Measurement of blood flow through the retinal circulation of the cat during normoxia and hypoxemia using fluorescent microspheres

The most successful method for measuring absolute blood flow rate through the retinal circulation has been the use of radioactive microspheres. The purpose of this study was to develop a microsphere method that did not have the drawbacks associated with radioactivity and to use this method to make measurements of retinal blood flow in the cat. Blood flow measurements were made by injecting 15-μm-diameter polystyrene microspheres into the left ventricle of anesthetized, artificially ventilated cats. These microspheres were labeled with one of three fluorescent dyes. Retinal blood flow measurements were made by determining the number of spheres that were embedded in the retina and comparing them to the number found in a reference sample.
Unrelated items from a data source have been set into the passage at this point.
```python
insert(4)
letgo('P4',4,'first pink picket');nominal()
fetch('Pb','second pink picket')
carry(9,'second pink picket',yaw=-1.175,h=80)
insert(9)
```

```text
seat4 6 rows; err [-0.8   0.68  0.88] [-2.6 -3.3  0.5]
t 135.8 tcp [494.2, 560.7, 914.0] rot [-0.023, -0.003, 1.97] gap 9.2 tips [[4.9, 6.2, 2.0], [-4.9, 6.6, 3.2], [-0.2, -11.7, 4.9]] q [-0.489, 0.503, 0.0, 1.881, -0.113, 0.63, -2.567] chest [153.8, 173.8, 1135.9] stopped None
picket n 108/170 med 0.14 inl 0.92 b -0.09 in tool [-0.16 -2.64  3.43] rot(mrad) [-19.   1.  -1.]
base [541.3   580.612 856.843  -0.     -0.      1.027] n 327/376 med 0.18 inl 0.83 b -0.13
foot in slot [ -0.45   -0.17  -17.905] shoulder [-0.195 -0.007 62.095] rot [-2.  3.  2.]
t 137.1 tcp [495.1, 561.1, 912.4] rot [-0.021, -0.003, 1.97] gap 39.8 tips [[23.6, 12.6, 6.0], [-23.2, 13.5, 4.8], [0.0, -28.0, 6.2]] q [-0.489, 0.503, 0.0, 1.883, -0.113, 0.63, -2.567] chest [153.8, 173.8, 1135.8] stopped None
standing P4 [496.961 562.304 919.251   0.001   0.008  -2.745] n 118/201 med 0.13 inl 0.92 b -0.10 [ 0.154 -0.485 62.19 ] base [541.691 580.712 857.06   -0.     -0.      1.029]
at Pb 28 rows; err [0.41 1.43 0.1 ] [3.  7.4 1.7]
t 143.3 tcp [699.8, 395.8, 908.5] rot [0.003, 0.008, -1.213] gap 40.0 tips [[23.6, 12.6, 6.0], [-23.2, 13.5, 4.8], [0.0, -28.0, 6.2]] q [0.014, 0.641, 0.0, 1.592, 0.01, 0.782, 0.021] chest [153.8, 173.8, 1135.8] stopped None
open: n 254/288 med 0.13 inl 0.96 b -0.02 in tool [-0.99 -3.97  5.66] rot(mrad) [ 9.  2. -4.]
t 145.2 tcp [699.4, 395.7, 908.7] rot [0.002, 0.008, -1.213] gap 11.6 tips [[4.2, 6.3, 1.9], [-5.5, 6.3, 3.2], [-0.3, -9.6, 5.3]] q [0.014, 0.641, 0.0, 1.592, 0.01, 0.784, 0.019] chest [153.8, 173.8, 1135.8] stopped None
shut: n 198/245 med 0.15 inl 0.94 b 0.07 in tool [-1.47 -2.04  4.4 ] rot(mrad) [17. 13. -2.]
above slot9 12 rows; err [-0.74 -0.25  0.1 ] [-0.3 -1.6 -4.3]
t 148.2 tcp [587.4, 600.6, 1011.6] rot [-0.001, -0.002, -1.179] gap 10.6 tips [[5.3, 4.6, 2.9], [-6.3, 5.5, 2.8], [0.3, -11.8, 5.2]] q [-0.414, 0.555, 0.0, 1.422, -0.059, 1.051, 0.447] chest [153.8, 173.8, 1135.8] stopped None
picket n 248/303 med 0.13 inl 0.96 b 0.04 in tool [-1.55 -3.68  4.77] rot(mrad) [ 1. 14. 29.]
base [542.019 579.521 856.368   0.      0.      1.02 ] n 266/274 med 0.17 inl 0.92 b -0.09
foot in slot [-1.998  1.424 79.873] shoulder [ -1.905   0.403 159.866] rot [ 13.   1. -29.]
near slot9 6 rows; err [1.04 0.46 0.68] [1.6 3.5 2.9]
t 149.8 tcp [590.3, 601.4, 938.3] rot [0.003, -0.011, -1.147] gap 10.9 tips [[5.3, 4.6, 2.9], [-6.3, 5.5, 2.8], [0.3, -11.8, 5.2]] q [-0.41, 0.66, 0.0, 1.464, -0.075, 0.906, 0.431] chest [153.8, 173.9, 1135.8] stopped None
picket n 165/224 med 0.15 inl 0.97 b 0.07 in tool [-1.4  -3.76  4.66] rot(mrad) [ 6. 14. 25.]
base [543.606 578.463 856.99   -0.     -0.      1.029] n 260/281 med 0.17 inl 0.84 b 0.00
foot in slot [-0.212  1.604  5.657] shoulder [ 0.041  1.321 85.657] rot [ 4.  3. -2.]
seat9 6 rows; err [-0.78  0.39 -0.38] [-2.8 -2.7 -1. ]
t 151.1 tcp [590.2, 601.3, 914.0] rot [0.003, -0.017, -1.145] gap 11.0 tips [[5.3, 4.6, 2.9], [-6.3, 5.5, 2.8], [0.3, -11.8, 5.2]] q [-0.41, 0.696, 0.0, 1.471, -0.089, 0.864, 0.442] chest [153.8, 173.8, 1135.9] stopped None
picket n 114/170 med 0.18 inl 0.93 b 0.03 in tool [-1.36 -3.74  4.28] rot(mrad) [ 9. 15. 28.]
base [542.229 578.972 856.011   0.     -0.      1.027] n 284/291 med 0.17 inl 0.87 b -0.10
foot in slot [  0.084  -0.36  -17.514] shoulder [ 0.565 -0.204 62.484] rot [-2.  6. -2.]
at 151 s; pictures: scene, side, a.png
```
Spheres in the retina were counted by making retinal whole mounts and taking retinal images with a CCD camera mounted on an epifluorescence microscope equipped with filter sets appropriate for imaging the dyes used to label the spheres. Blood flow measurements made under normal conditions showed a mean retinal blood flow of 19.8 ± 12.4 ml/min 100 g tissue (mean ± SD; n = 15 cats). Since the retinal circulation perfuses only the inner half of the retina, the effective flow rate in that region is about twice this value. RBF increased during hypoxemia (P_aO₂ < 42 mm Hg) to 336% of the normoxic value on average. Analysis of sphere deposition patterns showed that the central retina had a higher blood flow than the peripheral retina, although this difference was significant only during hypoxemia. We conclude that even with a relatively small number of spheres deposited in the retina, the technique can reveal important properties of the retinal circulation.